The role of sub-epidermal moisture measurement versus traditional risk assessment and visual skin assessment in the prediction of pressure ulcer risk among adults undergoing surgery.
Aim: To compare the predictive ability of sub-epidermal moisture measurement versus traditional risk assessment and visual skin assessment as a means of detecting early pressure ulcer damage development among adults undergoing surgery.
Method: A non-experimental, comparative, prospective, descriptive design was used. Participants who gave their informed consent had their skin assessed over the areas that were weight bearing during surgery, using visual skin assessment and the sub-epidermal moisture measurement. Visual pressure ulcers were graded according to the EPUAP pressure ulcer grading system. Risk assessment was undertaken using the Braden and Waterlow Scale. Assessments took place pre-operatively, and then daily, on the ward, beginning on day 1 post-operative and continued for 3 days or until discharge.
Background: Surgical population pressure ulcer incidence figures vary between 1.3% - 54.8%, showing that pressure ulcers are a health problem within the surgical population. Pressure ulcers develop when tissues are subject to the action of pressure/shear and VSA only detects damage when it is already present. Surgical patients, in the peri-operative period, are subject to forced immobility and the action of pressure/shear, which causes tissue and cell injury/damage. Because risk assessment scales cannot detect changes that already occurred, new diagnostic methods need to be used for the early detection of pressure ulcer damage. One such method is sub-epidermal moisture measurement.
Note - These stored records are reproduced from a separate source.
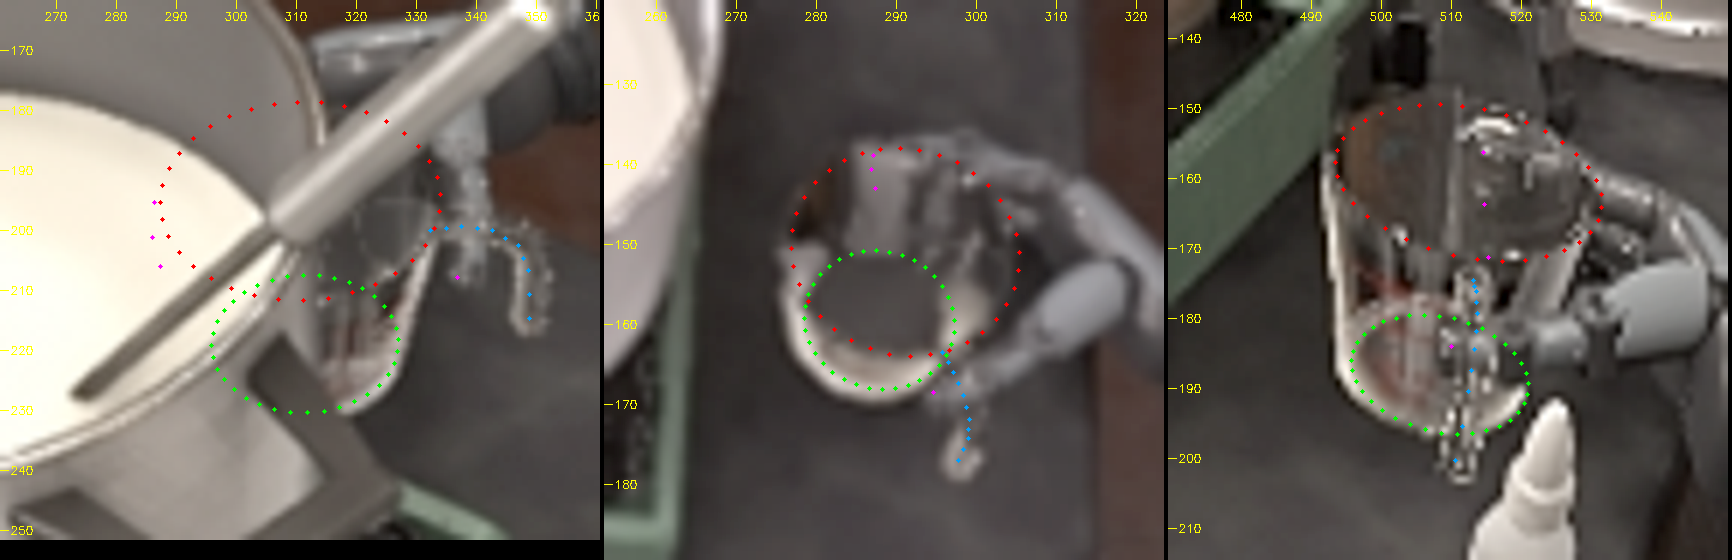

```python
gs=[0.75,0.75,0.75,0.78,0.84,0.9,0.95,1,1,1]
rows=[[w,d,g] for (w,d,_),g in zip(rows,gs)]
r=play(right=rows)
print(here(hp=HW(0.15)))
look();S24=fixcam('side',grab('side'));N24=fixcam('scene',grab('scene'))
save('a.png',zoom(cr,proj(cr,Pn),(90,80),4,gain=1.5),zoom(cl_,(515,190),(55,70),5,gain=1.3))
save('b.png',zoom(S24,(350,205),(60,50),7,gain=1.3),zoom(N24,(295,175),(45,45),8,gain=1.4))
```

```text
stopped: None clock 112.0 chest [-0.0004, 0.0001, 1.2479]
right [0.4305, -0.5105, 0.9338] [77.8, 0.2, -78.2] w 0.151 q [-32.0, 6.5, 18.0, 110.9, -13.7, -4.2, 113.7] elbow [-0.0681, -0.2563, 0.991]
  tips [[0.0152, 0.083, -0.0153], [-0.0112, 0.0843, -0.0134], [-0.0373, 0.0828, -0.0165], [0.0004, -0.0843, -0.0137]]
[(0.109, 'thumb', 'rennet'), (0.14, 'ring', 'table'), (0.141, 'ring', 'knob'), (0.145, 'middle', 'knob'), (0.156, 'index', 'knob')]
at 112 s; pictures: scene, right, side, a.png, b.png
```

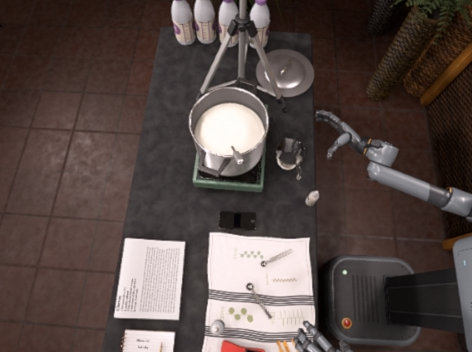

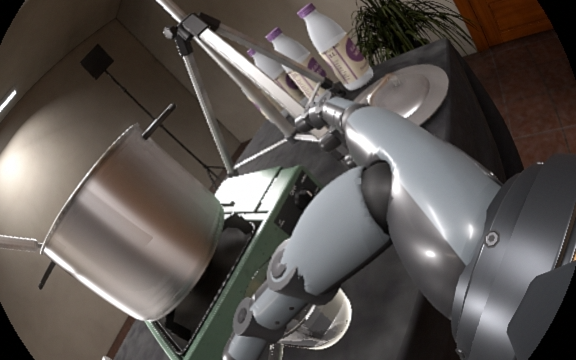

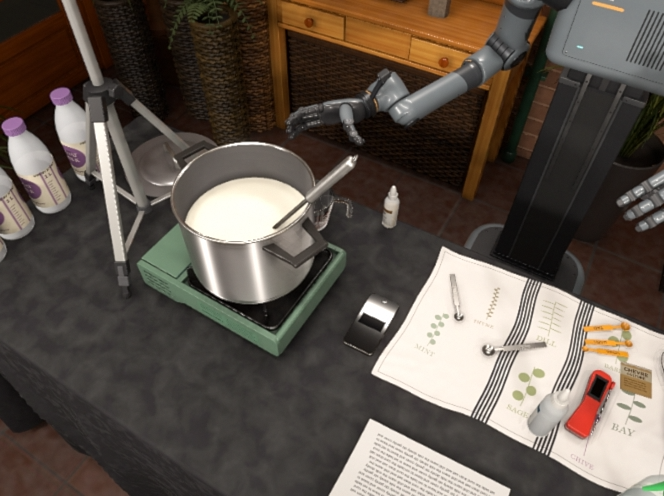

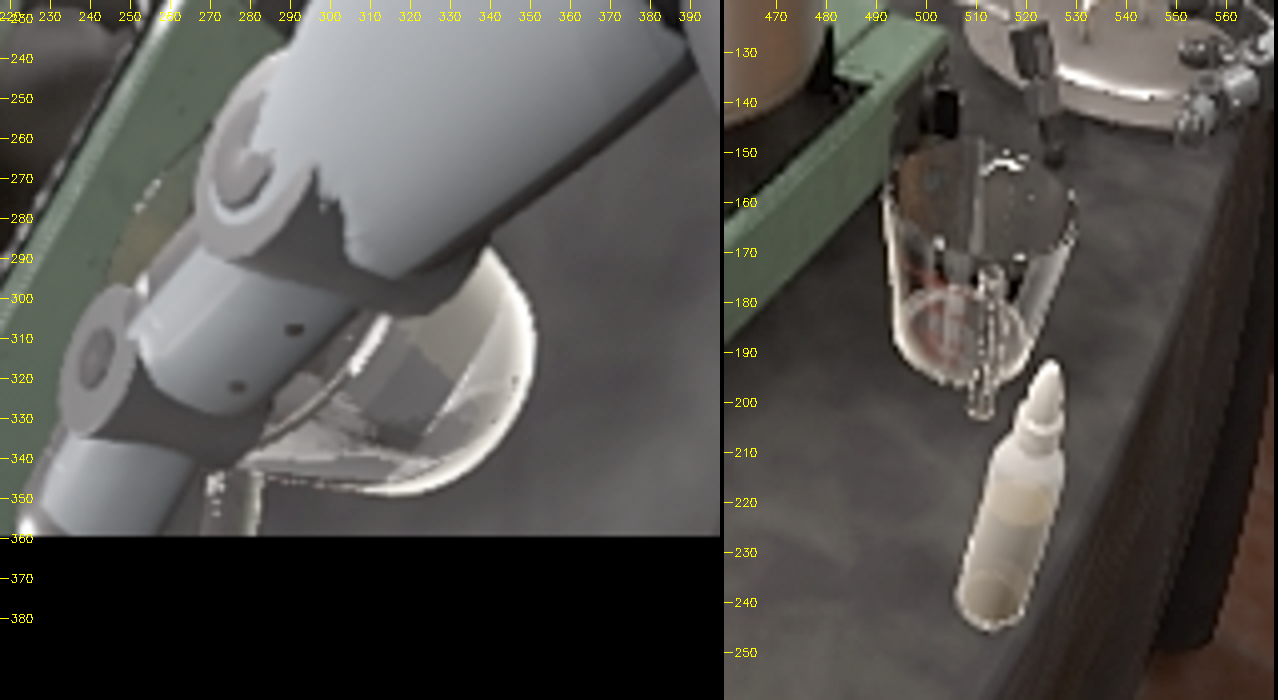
Findings: From 231 participants, with a mean age of 57.50 years, 55.8% (n=129) were male. Pressure ulcer incidence was 51% (n=116), according to SEM, and 3% (n=7) according to VSA. Most patients were assessed as being not at risk post-operatively, according to the Braden scale conversely, with the Waterlow scale participants were mainly assessed as being at risk. For the population as a whole, the independent variables that had a statistically significant impact on abnormal sub-epidermal moisture measurement deltas were surgery time (p=0.038), orthopaedic surgery (p=0.010) and spinal anaesthesia (p=0.028).
Of the participants who had assessments for 3 days post-operatively, 94% (n=61) had a persistently high SEM delta on day 3 post-operative. The variables that emerged as statistically significantly related to abnormal sub-epidermal moisture measurement deltas among these participants were orthopaedic surgery (p=0.020); supine surgical position (p=0.003); spinal anaesthetic type (p=0.0001); and Waterlow and Braden mobility sub-scale day 1 post-operative (p=0.0001).
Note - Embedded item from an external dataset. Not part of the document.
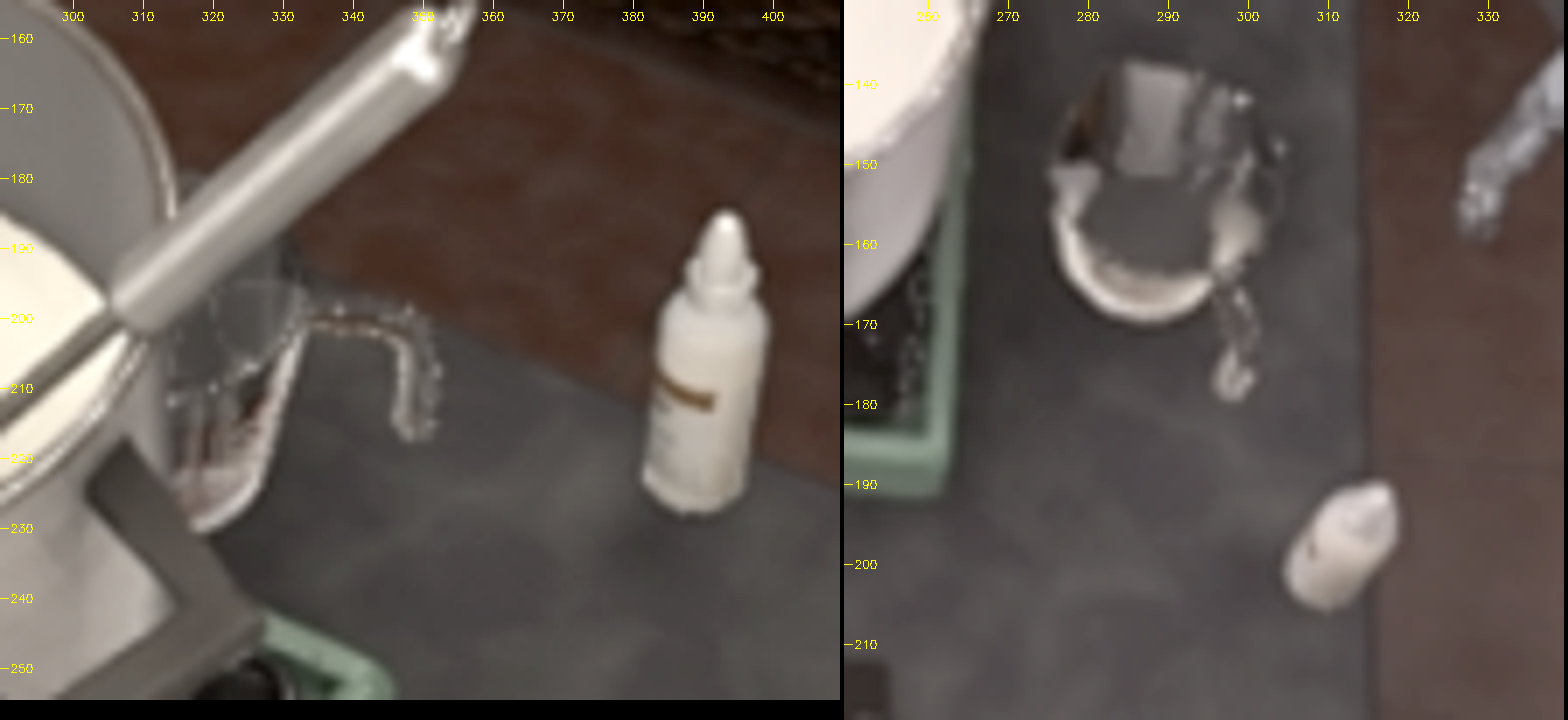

For the total population, and also for those who had assessments for 3 days post-operatively, none of the independent variables had a statistically significant impact on the dependent variable, abnormal VSA.
Conclusion: Risk assessment scales measure risk factors that are often impossible to change and many are not related to pressure ulcer development. Surgical patients, because of immobility, are vulnerable to the action of compression and shear forces. These forces cause changes at the cellular level that trigger inflammation, which is a precursor to early tissue damage. Sub-epidermal moisture measurement can detect tissue damage due to an increase in the underlying tissue water content, resulting from inflammation. From the findings of this study, sub-epidermal moisture measurement is very promising in the prediction of pressure ulcer development among the surgical population.